1. Pizza napoletana
Naples invented pizza, and the Verace Pizza Napoletana association certifies its authenticity worldwide. The dough is wet and elastic; the cooking is 90 seconds at 485°C in a wood-fired oven; the topping is San Marzano tomatoes, fior di latte mozzarella, basil, salt, oil. The classic Margherita is the benchmark.
Try at: Sorbillo, Da Michele, or Concettina ai Tre Santi in Naples. In Rome, pizza is different — thinner, crisper. Both are valid; both are different dishes.
2. Espresso
An Italian espresso is 25–30 ml of pressurised crema-topped coffee, drunk standing at the bar in 15 seconds. "Un caffè, per favore" gets you one for EUR 1–1.50 in most cafés, EUR 0.90 in working-class bars. "Caffè americano" is an espresso lengthened with hot water; "caffè lungo" is a slightly longer extraction.
Try at: Sant'Eustachio in Rome, Caffè al Bicerin or Mulassano in Turin, Caffè Sant'Ambrogio in Florence.
3. Gelato
Real gelato is denser than ice cream, lower in fat (5–8% vs. 14%+), served slightly warmer, and made daily. The clue: real gelato is stored in metal containers (pozzetti), not piled into theatrical mounds. Real pistachio is grey-green, not neon green.
Try at: Gelateria dei Neri in Florence, Fatamorgana in Rome, Cremeria Funivia in Bologna, Otaleg (gelato spelled backwards) in Rome.
4. Risotto alla milanese
Milan's signature primo: Carnaroli rice cooked in beef broth with bone marrow, white wine, butter, Parmigiano, and saffron. Vivid yellow, creamy, served with osso buco for the full Lombard combo.
Try at: Trattoria Masuelli, Trattoria Trippa, Antica Trattoria della Pesa in Milan.
5. Bistecca alla fiorentina
A T-bone steak from Chianina cattle, 1 kg minimum, cooked rare over hot embers. Served sliced, with olive oil and salt. Costs EUR 70–120 for two; not negotiable on doneness — well-done is a refusable request.
Try at: Sostanza or Trattoria Sabatino in Florence; Antica Macelleria Cecchini in Panzano-in-Chianti for the full butcher experience.
6. Ragù alla bolognese
The 4-hour meat sauce of Bologna — beef, pork, soffritto (carrot, celery, onion), tomato paste, white wine, milk. Served on tagliatelle, never spaghetti. The Bologna Chamber of Commerce has a registered recipe (1982).

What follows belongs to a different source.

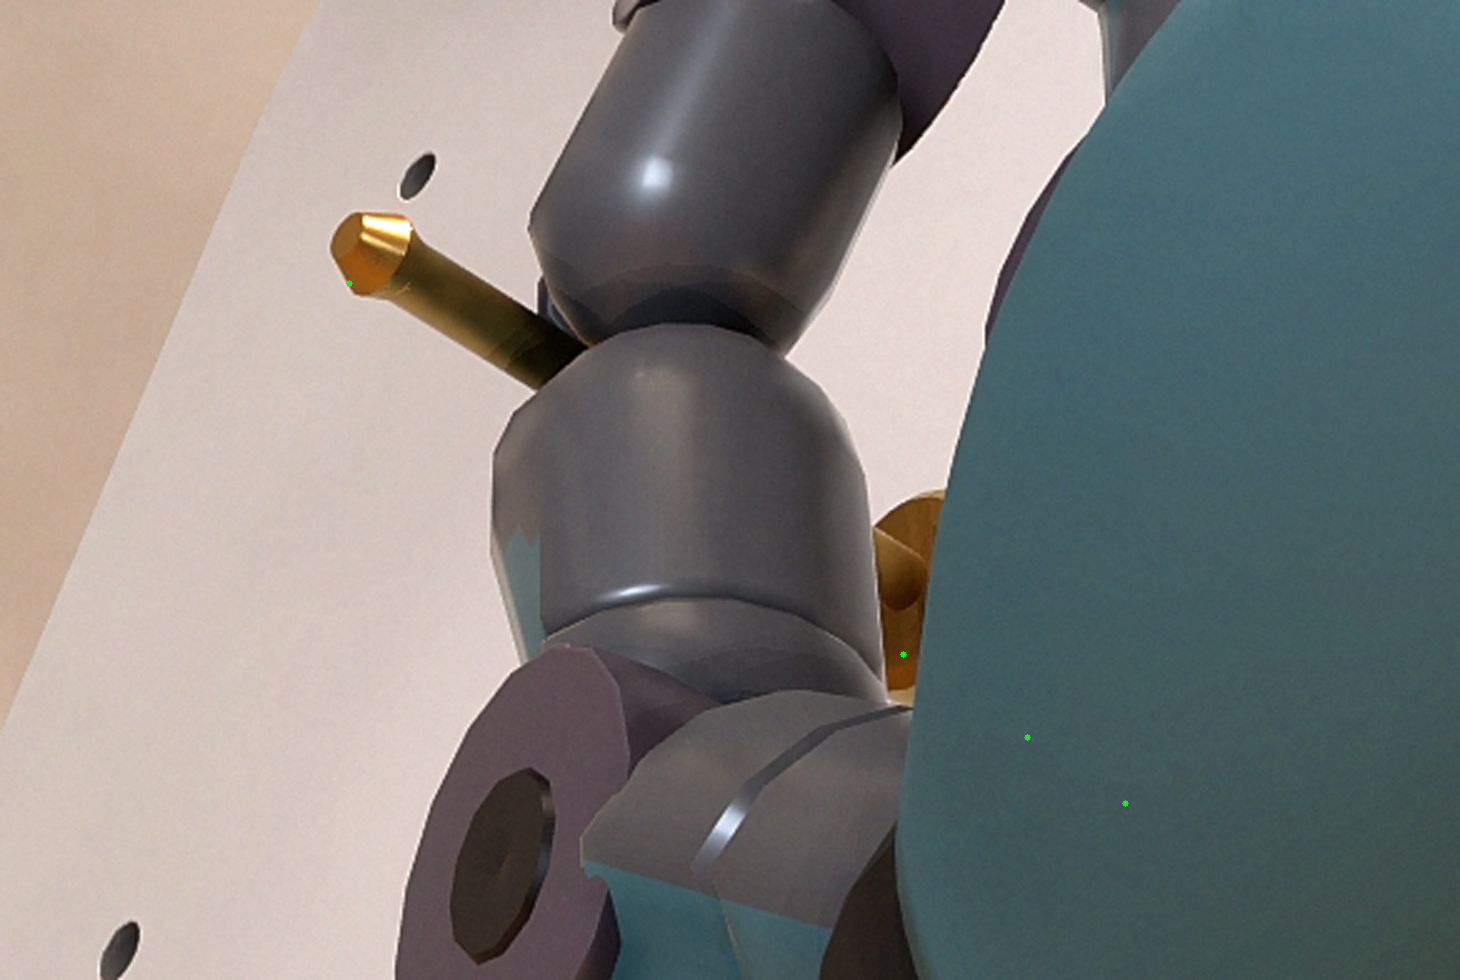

Try at: Trattoria Anna Maria, Trattoria di Via Serra, or Osteria del Sole in Bologna.
7. Cacio e pepe
Three ingredients, exquisite difficulty: tonnarelli, pecorino romano, black pepper, and pasta water. The pecorino must emulsify, not clump. Many Roman trattorias let you watch the chef toss it tableside.
Try at: Felice a Testaccio, Da Cesare al Casaletto, Roscioli Salumeria in Rome.
8. Tiramisù
The most-counterfeited Italian dessert: layers of mascarpone-and-egg-yolk cream, savoiardi cookies dipped in espresso, dusted with cocoa. Originated in Treviso (Veneto) in the 1960s; the canonical version is at Ristorante Le Beccherie, the restaurant of its alleged invention.
Try at: Le Beccherie in Treviso, Pompi in Rome.
9. Aperitivo & cicchetti
Northern Italy's pre-dinner ritual: a drink (Aperol Spritz, Negroni, Hugo) accompanied by small bites — olives, focaccia, salumi, cicchetti (Venetian small plates). 6–8pm is the window. Milan's aperitivo includes a buffet; Venice's bacari serve cicchetti at the bar.
Try at: Bacaro Risorto in Venice, Camparino in Milan's Galleria, Caffè Mulassano in Turin.
10. Cannoli
Sicily's signature pastry: a fried tube of dough filled with sweetened ricotta, candied fruit, pistachios, or chocolate chips. The tube must be filled to order — pre-filled cannoli go soggy in minutes.
Try at: I Segreti del Chiostro in Palermo, Pasticceria Costa in Catania.
Practical tip
Italians eat dinner late (8–10pm) and have a small breakfast (just espresso + cornetto for many). Adjust your eating clock to local rhythms and the food makes more sense.